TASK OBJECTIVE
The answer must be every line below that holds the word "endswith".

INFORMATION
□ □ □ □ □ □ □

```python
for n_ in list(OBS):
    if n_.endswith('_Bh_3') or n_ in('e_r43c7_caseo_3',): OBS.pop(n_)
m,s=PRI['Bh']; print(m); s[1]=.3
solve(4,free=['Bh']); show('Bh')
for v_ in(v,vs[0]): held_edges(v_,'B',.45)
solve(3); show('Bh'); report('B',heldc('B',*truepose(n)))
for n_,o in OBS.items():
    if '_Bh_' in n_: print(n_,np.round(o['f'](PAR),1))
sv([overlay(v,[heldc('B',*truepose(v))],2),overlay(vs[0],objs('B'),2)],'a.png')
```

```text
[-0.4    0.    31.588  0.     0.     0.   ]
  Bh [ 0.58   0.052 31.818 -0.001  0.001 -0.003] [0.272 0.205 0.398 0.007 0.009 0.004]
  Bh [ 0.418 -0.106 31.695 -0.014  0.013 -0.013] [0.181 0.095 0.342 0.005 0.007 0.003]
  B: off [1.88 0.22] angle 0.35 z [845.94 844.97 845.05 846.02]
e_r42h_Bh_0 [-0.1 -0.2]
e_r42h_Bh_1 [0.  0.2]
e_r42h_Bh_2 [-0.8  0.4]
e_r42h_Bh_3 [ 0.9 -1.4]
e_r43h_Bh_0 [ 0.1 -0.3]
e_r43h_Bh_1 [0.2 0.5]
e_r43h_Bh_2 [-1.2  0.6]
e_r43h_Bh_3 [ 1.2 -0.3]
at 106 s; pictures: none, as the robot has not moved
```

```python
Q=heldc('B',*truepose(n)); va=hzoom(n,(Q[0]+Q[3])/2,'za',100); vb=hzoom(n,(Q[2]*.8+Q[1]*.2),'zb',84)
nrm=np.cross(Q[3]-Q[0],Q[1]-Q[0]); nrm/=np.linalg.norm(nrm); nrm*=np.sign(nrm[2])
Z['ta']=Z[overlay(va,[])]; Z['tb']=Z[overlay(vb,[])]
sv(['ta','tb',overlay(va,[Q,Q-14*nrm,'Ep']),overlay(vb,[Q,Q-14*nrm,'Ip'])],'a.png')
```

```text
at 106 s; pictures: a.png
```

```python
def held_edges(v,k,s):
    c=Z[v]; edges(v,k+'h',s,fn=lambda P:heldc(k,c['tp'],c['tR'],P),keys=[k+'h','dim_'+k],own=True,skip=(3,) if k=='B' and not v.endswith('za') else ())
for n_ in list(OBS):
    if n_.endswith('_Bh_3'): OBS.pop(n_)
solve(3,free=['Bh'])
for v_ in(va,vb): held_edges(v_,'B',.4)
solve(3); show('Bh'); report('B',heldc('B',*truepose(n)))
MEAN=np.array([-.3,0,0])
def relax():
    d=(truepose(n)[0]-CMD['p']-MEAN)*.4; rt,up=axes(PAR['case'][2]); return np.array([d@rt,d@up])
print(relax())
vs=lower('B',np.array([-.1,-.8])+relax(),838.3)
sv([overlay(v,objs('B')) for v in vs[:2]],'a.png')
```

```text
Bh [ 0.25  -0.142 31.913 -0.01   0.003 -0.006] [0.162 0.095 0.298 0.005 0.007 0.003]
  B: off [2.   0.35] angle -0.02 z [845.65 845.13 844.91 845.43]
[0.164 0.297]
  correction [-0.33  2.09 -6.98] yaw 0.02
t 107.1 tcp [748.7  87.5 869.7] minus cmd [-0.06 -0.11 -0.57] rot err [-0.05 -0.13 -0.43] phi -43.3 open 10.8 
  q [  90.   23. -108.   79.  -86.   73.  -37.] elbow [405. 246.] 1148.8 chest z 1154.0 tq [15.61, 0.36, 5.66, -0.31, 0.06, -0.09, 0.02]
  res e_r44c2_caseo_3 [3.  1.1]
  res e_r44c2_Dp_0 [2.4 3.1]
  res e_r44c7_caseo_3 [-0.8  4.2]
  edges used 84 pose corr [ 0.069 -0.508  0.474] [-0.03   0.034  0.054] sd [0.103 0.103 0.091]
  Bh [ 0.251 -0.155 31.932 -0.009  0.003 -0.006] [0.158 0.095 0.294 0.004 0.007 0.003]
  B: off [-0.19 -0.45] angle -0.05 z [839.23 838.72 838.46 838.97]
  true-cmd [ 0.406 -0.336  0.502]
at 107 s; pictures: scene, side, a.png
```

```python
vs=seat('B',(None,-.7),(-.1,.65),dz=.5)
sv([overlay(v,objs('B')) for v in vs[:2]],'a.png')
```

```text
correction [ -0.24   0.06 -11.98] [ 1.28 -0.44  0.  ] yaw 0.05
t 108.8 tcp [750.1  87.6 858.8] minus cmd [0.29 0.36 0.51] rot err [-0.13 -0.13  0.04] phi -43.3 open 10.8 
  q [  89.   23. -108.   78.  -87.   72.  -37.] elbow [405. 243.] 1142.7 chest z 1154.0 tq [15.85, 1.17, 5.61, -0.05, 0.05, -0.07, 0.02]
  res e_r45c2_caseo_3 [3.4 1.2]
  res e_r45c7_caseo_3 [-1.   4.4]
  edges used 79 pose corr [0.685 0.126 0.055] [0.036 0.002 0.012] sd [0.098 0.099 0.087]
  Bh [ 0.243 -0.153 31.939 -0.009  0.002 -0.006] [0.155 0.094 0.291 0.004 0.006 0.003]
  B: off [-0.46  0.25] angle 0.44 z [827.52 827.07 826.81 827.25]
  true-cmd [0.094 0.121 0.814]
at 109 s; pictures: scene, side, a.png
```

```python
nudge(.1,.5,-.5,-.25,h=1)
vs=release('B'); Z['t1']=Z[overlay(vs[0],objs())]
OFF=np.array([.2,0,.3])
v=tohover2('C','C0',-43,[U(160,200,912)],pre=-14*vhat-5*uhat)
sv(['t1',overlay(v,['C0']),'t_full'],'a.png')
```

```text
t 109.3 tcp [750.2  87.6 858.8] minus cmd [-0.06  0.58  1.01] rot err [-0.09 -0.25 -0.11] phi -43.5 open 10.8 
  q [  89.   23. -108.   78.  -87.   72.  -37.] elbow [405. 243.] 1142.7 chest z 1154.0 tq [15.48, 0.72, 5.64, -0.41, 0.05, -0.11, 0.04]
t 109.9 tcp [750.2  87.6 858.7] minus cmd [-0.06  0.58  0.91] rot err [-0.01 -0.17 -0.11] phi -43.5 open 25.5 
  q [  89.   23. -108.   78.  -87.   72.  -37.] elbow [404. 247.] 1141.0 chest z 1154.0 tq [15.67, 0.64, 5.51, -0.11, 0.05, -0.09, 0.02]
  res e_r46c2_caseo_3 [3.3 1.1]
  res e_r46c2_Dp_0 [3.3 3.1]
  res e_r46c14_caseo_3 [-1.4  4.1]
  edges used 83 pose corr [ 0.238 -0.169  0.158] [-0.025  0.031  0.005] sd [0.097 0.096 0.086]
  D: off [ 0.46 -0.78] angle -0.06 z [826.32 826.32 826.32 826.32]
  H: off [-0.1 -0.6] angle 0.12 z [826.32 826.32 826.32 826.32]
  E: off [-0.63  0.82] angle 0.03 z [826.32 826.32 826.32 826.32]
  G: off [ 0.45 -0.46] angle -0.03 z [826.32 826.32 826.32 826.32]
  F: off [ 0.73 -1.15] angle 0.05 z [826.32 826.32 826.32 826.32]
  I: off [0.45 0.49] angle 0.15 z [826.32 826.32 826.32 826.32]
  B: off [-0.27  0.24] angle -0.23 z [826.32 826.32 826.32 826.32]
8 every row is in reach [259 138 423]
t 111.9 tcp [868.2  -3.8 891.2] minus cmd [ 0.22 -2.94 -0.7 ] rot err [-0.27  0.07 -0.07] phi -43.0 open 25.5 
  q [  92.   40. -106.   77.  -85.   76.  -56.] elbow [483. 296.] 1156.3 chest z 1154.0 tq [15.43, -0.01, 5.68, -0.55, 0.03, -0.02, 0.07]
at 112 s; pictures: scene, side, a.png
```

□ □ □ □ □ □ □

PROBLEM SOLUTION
    if n_.endswith('_Bh_3') or n_ in('e_r43c7_caseo_3',): OBS.pop(n_)
    c=Z[v]; edges(v,k+'h',s,fn=lambda P:heldc(k,c['tp'],c['tR'],P),keys=[k+'h','dim_'+k],own=True,skip=(3,) if k=='B' and not v.endswith('za') else ())
    if n_.endswith('_Bh_3'): OBS.pop(n_)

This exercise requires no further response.